第一生命経済研レポート

2024.09.18


欧州経済

欧州経済見通し


四半期見通し『欧州~問われる景気回復の持続力~』(2024年10月号)



田中 理



目次






歴史的な高インフレ、大幅な金融引き締め、世界経済の低迷を背景に、2023年を通じて足踏みが続いたユーロ圏経済は、年明け以降、緩やかな回復基調にある。1~3月期と4~6月期のユーロ圏の実質国内総生産(GDP)は2四半期連続のプラス成長を記録した。景気回復を主導しているのはサービス業で、製造業の低迷が続いている。旅行需要の回復や、インフレ沈静化と賃上げ加速による実質購買力の改善が家計消費を支えている。他方で、事業コスト増加による産業空洞化、重要な輸出先である中国経済の低迷、地政学リスクや貿易摩擦に対する警戒感などが、輸出や生産活動の足枷となっている。7~9月期入り後は企業の業況改善がやや一服している。8月はフランスでサービス業の業況が改善したが、これはパリ五輪による旅行・宿泊需要の増加によるもので、持続力に乏しい。域内最大国のドイツを中心に、製造業活動の不振が景気の足を引っ張っている。

インフレ率の沈静化が進み、中期的な物価安定の達成が視野に入ってきたことを受け、欧州中央銀行(ECB)は6月に約5年振りとなる利下げを開始した。サービス物価や賃金の高止まりが続いているため、慎重な利下げ継続を示唆している。今後の政策金利のパスを事前に約束せず、理事会毎にデータに基づいて利下げの是非を判断する。

資料1 ユーロ圏の実質GDP成長率(前期比)資料1 ユーロ圏の実質GDP成長率(前期比)

先行きのユーロ圏は緩やかな回復軌道を辿る公算が大きい。インフレ率のピークアウト後も高めの賃上げが続いており、当面は実質購買力の改善が個人消費の拡大を後押ししよう。人手不足と人件費高騰に対応する省力化投資、温暖化目標の達成に向けたグリーン投資の拡大も見込まれる。他方で、賃上げ加速に伴う企業収益の圧迫、利下げ開始後も引き締め的な金融環境、世界経済の低迷持続、財政規律の適用再開と加盟国の財政引き締めが、2024年中の景気を下押しする公算が大きい。

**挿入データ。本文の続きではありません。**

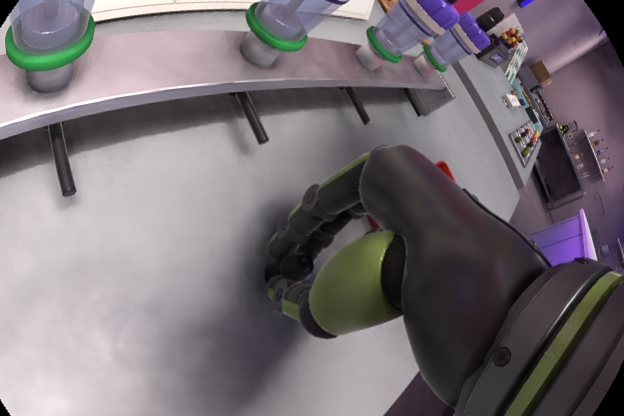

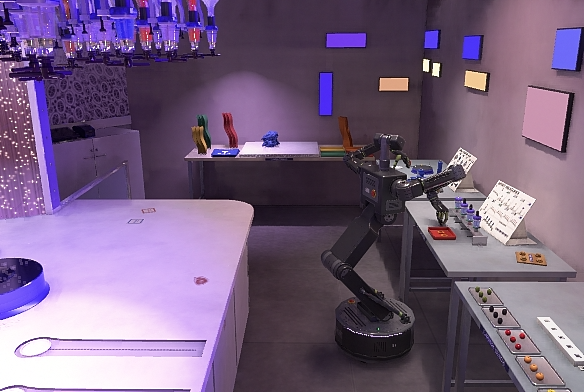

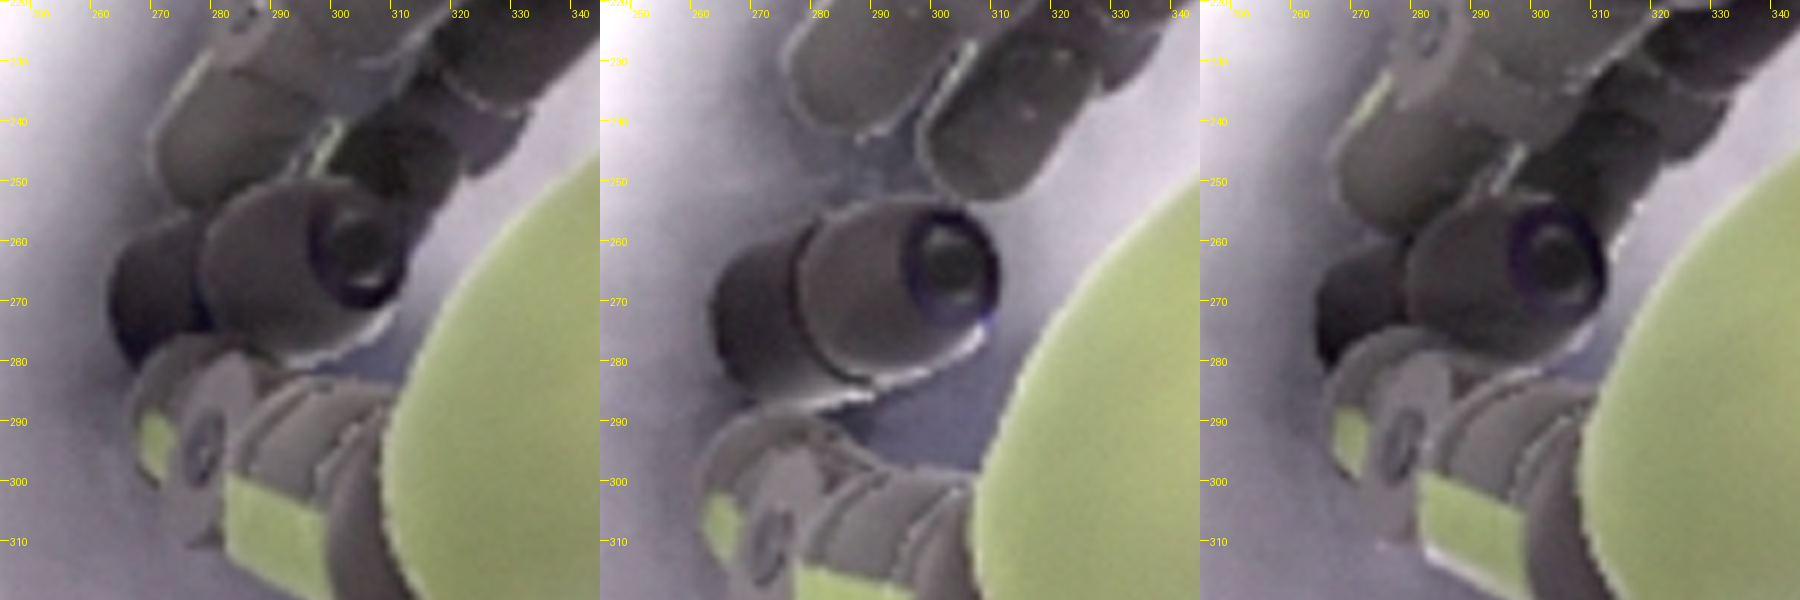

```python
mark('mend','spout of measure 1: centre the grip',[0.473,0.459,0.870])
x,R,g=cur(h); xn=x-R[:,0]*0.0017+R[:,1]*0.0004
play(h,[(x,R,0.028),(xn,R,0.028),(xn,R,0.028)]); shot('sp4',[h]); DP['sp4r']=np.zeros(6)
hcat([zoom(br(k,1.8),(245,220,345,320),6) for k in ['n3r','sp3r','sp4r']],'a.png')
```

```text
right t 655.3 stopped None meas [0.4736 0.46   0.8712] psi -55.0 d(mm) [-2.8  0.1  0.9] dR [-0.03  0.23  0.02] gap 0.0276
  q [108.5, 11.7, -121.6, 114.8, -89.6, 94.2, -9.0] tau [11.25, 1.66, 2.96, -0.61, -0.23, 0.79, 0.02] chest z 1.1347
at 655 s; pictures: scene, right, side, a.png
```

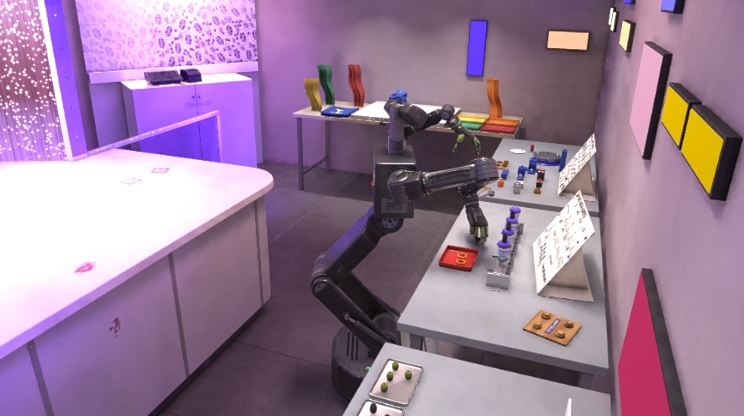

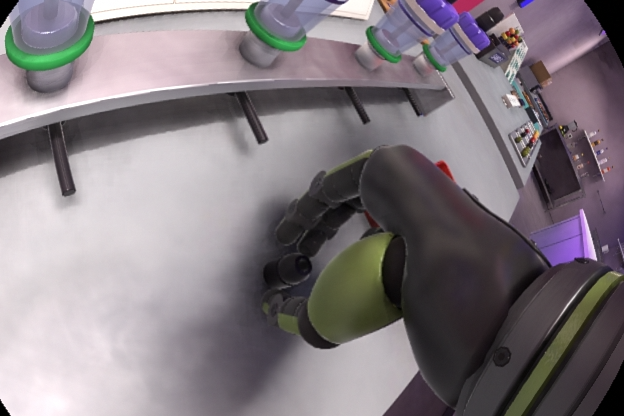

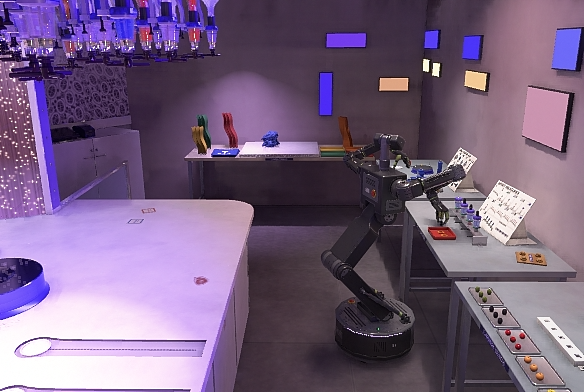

2025年に入ると、欧州連合(EU)の新体制発足や選挙イヤー通過による政策の不透明感後退、追加利下げによる金融緩和効果の顕在化、世界経済回復による輸出拡大などから、回復が遅れる企業活動にも徐々に明るさが広がる展開を予想する。

ECBは2024~25年を通じて利下げを継続し、下限の政策金利は2024年末時点で3.25%、2025年末時点で2.25%に達すると予想する。ユーロ圏の実質GDP成長率は、2024年に+0.7%で停滞した後、2025年は+1.2%に加速する見通し。こうした景気回復シナリオに対するリスク要因としては、①米大統領選挙後の通商摩擦の激化やウクライナ支援負担の増加、②欧州各国の政治リスク顕在化とリーダーシップ不在、③財政不安再燃による金融市場の動揺などが考えられる。